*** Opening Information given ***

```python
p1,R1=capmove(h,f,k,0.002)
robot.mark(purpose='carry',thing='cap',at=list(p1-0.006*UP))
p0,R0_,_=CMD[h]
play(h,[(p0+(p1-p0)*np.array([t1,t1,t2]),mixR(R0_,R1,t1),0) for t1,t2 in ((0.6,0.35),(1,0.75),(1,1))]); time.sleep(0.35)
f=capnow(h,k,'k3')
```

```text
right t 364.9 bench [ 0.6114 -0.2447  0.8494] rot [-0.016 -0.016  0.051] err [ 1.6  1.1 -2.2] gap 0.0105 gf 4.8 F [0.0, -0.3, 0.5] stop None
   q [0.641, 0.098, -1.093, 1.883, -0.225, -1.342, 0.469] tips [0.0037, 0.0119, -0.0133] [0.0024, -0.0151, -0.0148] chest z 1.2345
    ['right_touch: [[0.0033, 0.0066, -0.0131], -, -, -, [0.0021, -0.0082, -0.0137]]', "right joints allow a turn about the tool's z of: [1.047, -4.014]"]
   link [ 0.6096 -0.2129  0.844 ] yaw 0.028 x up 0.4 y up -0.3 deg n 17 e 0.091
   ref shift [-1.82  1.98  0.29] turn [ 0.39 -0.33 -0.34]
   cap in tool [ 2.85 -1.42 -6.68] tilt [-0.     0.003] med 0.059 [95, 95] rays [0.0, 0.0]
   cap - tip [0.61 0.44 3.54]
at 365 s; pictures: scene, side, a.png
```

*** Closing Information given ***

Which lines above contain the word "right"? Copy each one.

right t 364.9 bench [ 0.6114 -0.2447  0.8494] rot [-0.016 -0.016  0.051] err [ 1.6  1.1 -2.2] gap 0.0105 gf 4.8 F [0.0, -0.3, 0.5] stop None
    ['right_touch: [[0.0033, 0.0066, -0.0131], -, -, -, [0.0021, -0.0082, -0.0137]]', "right joints allow a turn about the tool's z of: [1.047, -4.014]"]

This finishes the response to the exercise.